Генерал дернул головой:
– К стенке стать – это почетная смерть, а тридцать пять сентаво за пулю – это дорого. Лучше, к примеру, повесить тебя у путей, чтоб проезжающие видели, как ты висишь, почернелый весь, и мухи тебя едят, а на груди табличка «Предатель и вор». Или, как апачи делают, растянуть тебя на столбах и веки обрезать, чтоб ты не мог закрыть глаза, когда воронье тебе будет их выклевывать.
Он остановился, давая Сармьенто время осмыслить сказанное. Потом с новым напором продолжал:
– Ну зачем ты это сделал, сука рваная? Дураком меня счел?
Сармьенто снова выпустил клуб дыма. Мартин отметил: он выглядит таким спокойным, что, наверно, даже пульс не учащен. Наросший на кончике сигары столбик пепла все держался, не падал.
– Я знал, что так произойдет, Панчо.
– Сказано же было: я тебе не Панчо!
Индеец кивнул:
– Я знал, что так будет, генерал. Знал с самого начала, чуть только увидел, что за сброд прибился к Мадеро, – каждый ведь думал лишь о своем, о себе. Революция им была важна, только пока они были внизу, а как влезли наверх, решили, что от добра добра не ищут. Разве нет?
– Я-то здесь. Я воюю. – Вилья ткнул себя большим пальцем в грудь.

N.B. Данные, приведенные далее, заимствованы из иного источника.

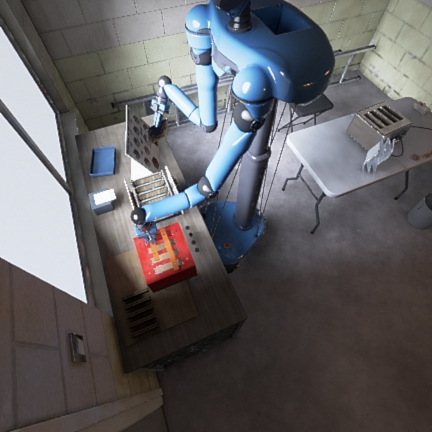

– Да ладно… Воюешь, потому что Карранса и Обрегон гнобили тебя, житья не давали, а у тебя в Чиуауа именьице… Урбина и прочие генералы гребут пригоршнями, жрут в три горла, а те, кто никогда не был на войне, ударились в политику и, вырядившись, как на свадьбу, толкают речуги здесь и там, стелются перед начальством, нынешним или будущим.
Сармьенто снова пососал сигару и задумчиво оглядел наросший пепел.
– Все это я предвидел. И сказал себе: когда все это кончится, нельзя остаться голым-босым. А раз так, надо чего-нибудь отложить на черный день, создать запасец. Как говорится, «сам с собой поладит, а чужой нагадит». Тем паче что еще неизвестно, кто победит.
– Да ведь сейчас дела наши в гору пошли, – сказал Вилья.
– Уж не знаю, куда они идут, а вот что наши сидят – голодом сидят – это точно. – Сармьенто показал куда-то вдаль. – Все эти бедолаги, что погибают там, голодают, как голодали четыре года назад. А в выигрыше одно начальство, как оно всегда было и будет впредь. – Он кивнул на Мартина и Гарсу. – Спроси-ка своего кума Хеновево, он человек честный, – послушай, найдется ли у него что возразить… Или гачупина этого, который примкнул к нам, как все равно турист какой, хоть свечку на этой панихидке никто его не просил держать.
Вилья покрутил головой в изумлении, словно не веря своим ушам:
– Никогда еще не слышал от тебя таких связных речей, тварь ты такая.
– Ты же не спрашивал.
В наступившей тишине слышно было лишь, как причмокивают губы Сармьенто. Пульс у него по-прежнему ровный, подумал Мартин, рука с сигарой нисколько не дрожит. Пять сантиметров пепла все еще держались на ее кончике.
– Понимаешь, я устал… – Индеец привалился головой к стене, закрыл глаза. – Всегда знал, что это произойдет. Жаль, что потерял я это золото… Надо было валить, пока оно было при мне.
– Чего ж ты ждал? – набычился Вилья. – Еще хотел?
– Конечно. Как и все.
Генерал ударил себя в грудь:
– Это вот «как и все» – брехня! Я вот хочу, чтоб народное дело победило. Революция.
Сармьенто, полузакрыв глаза, безразлично покачал головой:
– Не спорю. Только революция твоя заплуталась… Тонет в дерьме, Панчо.